Trump officials: New plan will protect Bears Ears
Nearly two years after dramatically shrinking the Bears Ears National Monument in Utah, the Trump administration finalized a management plan Friday that would allow utility lines, more ranching, and trees to be plowed down in the smaller area that is still preserved.
The new plan for the 202,000-acre expanse of public land, which removes five American Indian tribes from the management board of a monument they fought to designate, drew immediate protest from conservation and tribal groups.
But officials from the Interior Department and U.S. Forest Service who jointly manage the monument said in a statement that it balanced the region’s economic interests against the need to safeguard it.
“These plans will provide a blueprint to protect the awe-inspiring natural and cultural resources that make this monument nationally significant, while enhancing recreational opportunities and ensuring access to traditional uses,” said Ed Roberson, Utah state director for the Bureau of Land Management, a division of the Interior De
partment.
The Trump administration spent months soliciting input on its plans to expand energy extraction and other activities on two areas in southern Utah that were restricted under previous presidents.

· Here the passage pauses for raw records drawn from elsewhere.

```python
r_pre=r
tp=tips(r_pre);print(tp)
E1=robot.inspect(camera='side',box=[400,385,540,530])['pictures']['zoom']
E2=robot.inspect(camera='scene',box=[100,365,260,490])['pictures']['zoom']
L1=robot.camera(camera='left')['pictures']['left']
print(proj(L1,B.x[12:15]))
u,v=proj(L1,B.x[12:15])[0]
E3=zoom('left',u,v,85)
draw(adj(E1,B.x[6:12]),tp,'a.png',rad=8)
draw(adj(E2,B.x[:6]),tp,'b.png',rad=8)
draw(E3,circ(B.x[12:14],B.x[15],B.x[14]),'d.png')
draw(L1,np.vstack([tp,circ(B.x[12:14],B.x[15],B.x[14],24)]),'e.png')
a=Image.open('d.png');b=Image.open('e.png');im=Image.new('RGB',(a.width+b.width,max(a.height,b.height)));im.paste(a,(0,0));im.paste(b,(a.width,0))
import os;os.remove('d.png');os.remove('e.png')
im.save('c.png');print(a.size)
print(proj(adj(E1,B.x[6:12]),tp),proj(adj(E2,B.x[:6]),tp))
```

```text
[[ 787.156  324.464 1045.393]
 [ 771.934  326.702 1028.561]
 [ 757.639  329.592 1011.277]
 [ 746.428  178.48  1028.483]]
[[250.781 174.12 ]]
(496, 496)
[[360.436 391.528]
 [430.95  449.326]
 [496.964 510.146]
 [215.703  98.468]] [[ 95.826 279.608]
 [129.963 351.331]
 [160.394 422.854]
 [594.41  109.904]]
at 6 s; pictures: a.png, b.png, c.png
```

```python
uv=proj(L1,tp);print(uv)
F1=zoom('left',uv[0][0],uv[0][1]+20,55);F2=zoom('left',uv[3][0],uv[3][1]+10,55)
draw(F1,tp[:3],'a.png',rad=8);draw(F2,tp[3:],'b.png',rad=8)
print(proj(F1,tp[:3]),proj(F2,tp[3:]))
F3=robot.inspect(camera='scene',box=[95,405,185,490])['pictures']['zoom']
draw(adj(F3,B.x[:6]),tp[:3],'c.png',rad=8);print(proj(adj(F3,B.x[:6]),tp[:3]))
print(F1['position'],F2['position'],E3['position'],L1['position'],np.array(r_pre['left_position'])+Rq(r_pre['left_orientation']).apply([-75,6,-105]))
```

In addition to Bears Ears, which was established by President Barack Obama, President Donald Trump cut the neighboring Grand Staircase-Escalante National Monument, established by President Bill Clinton in 1996, nearly in half.
Plans to revise Grand Staircase-Escalante’s management are stalled because the Government Accountability Office is investigating whether Interior Department officials’ move to open up lands that previously excluded oil, gas and coal extraction broke federal spending law.
In addition, conservationists argued in a statement, the newly released plan for Bears Ears would be “rendered entirely null and void if environmental groups and Native American tribes win the legal battle” over Trump’s decision to carve off 1.1 million acres — 85 percent — of Bears Ears’ original designation.
A coalition of groups sued the administration immediately after Trump traveled to Salt Lake City to make the announcement in December 2017. “If we win the legal fight to restore Bears Ears National Monument, this plan will just be 800 pages of wasted effort,” said Heidi McIntosh, managing attorney of Earthjustice’s Rocky Mountains office.
A federal judge is considering Justice Department motions to dismiss two lawsuits challenging the decisions to shrink both monuments.
The question of whether the Antiquities Act allows a president to rescind monument designations made by a predecessor hinges on the judge’s ruling.
The final management plan and environmental impact statement issued Friday apply to Bears Ears’ Indian Creek and Shash Jaa units, which have a higher level of protection than the 1.1 million acres Trump removed from the monument.